Een aanbeveling met volgende wetgeving

De implementatie van het Fit-for-55-pakket is natuurlijk een basis voor het behalen van de doelen alsook het monitoren van de voortgang van de Nationale Energie- en Klimaatplannenvan de lidstaten. Van de volgende Europese Commissie, die eind 2024 zal aantreden, wordt verwacht dat zij een wetsvoorstel zal indienen over hoe het doel voor 2040 in de praktijk omgezet kan worden.

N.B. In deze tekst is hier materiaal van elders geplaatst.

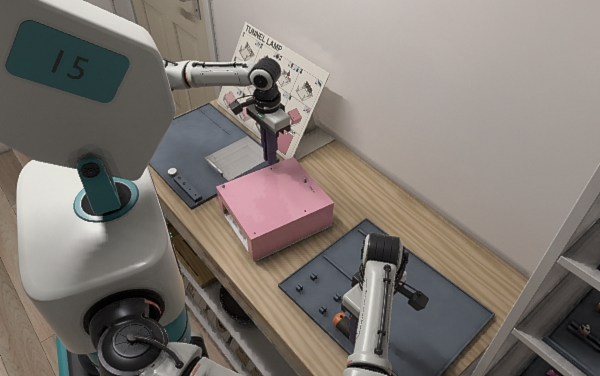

Koolstofverwijdering is cruciaal voor het bereiken van het doel

Belangrijk om op te merken is dat het doel van 90% een nettodoel is, wat betekent dat koolstofverwijdering een rol kan spelen in het bereiken van het doel. Het is duidelijk dat de Europese Commissie koolstofverwijdering ziet als een belangrijk instrument om de reductiedoelstellingen voor 2040 te bereiken, en het is daarom geen toeval dat de EU-strategie voor Industrieel Koolstofbeheer tegelijkertijd met de doelstellingen voor 2040 werd gepresenteerd. Samen met het voorstel voor een EU-certificeringskader voor koolstofverwijdering en de Communicatie over Duurzame Koolstofkringlopen, legt de strategie de basis voor de inzet van de technologieën alsook de ontwikkeling van de toeleveringsketens en infrastructuur die nodig zijn om één Europese markt voor CO2 te vestigen.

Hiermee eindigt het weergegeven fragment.